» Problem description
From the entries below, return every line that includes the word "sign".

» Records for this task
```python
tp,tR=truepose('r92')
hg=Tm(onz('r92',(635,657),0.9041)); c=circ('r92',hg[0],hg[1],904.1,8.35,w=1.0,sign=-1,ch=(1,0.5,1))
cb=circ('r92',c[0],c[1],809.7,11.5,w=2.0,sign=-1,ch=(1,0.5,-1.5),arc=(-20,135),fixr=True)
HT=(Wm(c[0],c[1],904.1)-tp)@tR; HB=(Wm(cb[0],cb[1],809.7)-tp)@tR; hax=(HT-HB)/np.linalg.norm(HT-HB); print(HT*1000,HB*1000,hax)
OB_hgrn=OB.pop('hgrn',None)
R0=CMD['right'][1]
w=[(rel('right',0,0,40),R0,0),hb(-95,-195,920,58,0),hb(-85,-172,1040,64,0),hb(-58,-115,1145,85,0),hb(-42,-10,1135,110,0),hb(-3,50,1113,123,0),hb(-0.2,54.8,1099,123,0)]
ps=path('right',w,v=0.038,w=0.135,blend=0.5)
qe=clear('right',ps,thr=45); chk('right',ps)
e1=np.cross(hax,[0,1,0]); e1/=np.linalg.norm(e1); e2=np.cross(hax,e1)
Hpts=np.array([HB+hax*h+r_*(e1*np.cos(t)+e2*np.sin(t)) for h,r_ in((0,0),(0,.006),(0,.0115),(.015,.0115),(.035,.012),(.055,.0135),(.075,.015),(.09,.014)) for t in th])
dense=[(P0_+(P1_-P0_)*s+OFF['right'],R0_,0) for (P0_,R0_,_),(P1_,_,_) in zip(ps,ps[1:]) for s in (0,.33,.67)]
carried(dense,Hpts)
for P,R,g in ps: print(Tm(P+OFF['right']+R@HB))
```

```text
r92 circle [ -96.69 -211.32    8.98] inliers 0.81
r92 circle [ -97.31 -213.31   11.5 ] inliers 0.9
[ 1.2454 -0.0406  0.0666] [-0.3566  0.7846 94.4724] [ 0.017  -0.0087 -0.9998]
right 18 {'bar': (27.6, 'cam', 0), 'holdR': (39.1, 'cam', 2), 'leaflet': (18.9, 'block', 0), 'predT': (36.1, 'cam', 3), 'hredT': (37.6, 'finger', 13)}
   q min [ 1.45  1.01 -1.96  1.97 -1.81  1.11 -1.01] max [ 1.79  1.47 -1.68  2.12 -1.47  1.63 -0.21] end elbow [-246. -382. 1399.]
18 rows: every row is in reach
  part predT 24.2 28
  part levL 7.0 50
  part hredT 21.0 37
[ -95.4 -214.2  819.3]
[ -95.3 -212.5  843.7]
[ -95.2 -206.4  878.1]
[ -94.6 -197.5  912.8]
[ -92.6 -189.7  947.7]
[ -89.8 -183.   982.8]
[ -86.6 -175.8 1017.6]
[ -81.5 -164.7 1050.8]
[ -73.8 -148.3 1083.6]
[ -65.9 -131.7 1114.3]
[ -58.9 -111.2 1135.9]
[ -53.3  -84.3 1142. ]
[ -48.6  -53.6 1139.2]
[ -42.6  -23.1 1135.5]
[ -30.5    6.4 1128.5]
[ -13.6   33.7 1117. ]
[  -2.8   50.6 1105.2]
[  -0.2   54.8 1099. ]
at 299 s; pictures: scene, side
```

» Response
hg=Tm(onz('r92',(635,657),0.9041)); c=circ('r92',hg[0],hg[1],904.1,8.35,w=1.0,sign=-1,ch=(1,0.5,1))
cb=circ('r92',c[0],c[1],809.7,11.5,w=2.0,sign=-1,ch=(1,0.5,-1.5),arc=(-20,135),fixr=True)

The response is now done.